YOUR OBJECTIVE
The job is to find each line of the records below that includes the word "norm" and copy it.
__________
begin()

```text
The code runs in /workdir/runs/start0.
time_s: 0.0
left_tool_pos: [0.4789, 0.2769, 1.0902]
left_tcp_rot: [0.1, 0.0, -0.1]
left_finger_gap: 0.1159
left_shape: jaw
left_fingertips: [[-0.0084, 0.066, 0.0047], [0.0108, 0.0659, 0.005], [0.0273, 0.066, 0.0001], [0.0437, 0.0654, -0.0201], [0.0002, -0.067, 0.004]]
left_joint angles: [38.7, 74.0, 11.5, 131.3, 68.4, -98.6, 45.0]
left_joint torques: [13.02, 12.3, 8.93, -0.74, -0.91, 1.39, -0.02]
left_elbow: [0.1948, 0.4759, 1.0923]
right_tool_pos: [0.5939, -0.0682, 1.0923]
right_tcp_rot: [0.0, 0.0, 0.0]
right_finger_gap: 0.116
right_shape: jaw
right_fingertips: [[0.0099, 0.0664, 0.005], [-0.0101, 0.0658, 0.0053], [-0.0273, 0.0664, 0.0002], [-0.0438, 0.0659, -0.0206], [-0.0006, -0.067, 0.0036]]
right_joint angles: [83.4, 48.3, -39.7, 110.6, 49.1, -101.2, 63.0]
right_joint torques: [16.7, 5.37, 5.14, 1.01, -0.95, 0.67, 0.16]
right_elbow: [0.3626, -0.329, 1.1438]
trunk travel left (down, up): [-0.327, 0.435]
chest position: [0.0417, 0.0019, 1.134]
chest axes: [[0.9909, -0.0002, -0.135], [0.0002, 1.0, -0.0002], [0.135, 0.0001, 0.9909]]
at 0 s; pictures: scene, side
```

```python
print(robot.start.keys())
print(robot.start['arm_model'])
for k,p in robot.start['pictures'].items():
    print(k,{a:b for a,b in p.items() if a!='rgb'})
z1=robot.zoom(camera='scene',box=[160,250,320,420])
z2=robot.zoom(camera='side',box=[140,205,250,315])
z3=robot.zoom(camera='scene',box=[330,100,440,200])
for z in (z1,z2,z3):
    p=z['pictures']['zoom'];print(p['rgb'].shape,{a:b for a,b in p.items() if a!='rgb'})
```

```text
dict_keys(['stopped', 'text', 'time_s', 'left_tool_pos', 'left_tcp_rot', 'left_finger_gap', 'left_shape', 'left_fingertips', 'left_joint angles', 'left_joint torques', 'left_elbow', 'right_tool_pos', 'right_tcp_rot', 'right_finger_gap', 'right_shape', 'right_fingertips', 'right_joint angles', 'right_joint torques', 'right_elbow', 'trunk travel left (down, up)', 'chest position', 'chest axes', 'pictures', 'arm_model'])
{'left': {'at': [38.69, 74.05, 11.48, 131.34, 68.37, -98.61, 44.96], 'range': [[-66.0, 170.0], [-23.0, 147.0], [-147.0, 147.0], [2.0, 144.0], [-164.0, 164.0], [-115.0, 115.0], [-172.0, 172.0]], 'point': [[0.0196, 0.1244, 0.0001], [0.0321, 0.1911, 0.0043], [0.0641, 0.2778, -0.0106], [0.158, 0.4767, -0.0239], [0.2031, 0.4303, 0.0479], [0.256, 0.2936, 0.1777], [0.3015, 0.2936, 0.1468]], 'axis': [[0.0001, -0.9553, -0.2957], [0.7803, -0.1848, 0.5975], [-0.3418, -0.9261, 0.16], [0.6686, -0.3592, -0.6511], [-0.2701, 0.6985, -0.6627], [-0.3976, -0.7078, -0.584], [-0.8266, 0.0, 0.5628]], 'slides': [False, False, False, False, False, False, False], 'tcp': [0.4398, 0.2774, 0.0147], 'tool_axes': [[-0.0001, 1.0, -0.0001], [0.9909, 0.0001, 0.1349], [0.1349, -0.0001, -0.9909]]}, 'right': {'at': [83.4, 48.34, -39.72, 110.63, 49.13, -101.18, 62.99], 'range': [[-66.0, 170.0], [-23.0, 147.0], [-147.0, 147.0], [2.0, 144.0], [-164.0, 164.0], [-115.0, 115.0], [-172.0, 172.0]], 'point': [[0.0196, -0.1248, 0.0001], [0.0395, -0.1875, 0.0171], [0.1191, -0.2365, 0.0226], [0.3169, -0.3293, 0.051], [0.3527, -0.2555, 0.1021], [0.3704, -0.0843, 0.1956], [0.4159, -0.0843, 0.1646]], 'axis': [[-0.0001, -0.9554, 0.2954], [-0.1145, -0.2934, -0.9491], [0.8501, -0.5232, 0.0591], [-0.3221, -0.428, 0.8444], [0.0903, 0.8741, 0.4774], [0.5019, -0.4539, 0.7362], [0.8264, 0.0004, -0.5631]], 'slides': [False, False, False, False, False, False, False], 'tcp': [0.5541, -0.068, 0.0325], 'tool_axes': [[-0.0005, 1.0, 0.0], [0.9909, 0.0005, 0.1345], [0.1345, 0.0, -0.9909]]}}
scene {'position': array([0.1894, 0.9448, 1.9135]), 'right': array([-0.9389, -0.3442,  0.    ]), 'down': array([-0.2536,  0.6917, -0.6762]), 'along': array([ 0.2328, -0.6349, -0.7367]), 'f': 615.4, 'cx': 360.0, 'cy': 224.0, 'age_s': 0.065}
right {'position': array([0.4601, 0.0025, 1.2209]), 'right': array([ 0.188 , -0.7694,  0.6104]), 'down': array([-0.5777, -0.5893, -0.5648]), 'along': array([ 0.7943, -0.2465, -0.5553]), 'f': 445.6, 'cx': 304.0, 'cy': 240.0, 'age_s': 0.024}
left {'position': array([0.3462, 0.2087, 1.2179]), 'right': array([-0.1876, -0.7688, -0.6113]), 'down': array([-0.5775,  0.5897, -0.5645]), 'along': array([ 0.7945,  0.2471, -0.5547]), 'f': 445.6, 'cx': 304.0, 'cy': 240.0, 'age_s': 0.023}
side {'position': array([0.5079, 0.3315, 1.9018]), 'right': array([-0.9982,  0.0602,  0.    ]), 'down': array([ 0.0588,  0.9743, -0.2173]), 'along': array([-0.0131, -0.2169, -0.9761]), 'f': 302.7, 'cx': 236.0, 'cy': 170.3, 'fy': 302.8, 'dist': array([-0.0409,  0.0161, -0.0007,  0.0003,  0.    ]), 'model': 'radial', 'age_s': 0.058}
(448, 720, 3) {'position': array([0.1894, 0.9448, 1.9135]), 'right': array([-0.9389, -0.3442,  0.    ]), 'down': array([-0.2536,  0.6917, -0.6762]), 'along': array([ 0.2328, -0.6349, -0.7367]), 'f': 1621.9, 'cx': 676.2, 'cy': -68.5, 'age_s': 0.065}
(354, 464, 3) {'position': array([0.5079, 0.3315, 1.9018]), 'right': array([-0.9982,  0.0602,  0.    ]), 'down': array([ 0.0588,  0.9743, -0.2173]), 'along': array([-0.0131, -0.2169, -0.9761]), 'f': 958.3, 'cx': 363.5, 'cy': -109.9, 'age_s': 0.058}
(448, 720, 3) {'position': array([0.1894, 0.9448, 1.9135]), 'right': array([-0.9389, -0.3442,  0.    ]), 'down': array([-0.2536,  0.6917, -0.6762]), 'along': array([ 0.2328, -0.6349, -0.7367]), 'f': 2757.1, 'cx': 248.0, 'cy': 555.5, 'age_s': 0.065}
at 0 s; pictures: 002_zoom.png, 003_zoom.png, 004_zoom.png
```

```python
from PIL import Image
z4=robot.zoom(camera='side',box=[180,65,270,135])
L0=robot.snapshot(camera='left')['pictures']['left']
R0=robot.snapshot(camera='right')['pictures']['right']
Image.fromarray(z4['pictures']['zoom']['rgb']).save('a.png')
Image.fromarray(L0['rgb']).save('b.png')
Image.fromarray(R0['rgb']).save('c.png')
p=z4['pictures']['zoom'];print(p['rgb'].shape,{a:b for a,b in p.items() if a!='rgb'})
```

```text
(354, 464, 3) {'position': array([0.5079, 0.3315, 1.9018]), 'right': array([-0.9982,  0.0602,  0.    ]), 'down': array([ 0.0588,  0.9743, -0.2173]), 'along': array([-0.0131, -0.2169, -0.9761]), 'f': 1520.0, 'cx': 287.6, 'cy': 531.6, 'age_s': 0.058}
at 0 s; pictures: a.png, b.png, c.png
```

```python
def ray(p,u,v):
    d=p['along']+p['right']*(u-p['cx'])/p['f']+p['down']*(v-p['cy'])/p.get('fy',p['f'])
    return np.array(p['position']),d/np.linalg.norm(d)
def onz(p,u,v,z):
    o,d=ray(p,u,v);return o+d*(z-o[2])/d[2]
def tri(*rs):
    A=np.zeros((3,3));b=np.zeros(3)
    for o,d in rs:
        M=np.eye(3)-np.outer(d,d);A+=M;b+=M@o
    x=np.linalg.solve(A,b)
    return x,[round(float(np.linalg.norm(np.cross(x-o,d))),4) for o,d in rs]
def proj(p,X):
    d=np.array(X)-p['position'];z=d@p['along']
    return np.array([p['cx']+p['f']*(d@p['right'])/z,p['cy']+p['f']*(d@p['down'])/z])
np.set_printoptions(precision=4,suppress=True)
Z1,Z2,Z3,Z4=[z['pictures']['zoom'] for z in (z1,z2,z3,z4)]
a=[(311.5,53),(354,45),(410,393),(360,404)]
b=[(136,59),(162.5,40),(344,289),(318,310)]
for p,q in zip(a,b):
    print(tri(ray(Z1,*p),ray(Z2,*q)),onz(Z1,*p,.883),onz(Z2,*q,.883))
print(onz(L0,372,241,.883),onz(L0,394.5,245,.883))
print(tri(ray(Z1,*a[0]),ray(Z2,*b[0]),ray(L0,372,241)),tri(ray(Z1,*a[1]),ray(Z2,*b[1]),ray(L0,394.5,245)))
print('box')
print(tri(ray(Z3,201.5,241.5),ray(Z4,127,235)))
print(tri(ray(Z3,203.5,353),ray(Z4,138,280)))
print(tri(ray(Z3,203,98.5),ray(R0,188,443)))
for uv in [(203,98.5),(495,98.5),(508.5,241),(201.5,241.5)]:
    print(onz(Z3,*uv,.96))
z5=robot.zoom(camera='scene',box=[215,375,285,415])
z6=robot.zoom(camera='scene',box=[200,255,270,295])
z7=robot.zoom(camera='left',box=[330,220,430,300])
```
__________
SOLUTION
    return np.array(p['position']),d/np.linalg.norm(d)
    return x,[round(float(np.linalg.norm(np.cross(x-o,d))),4) for o,d in rs]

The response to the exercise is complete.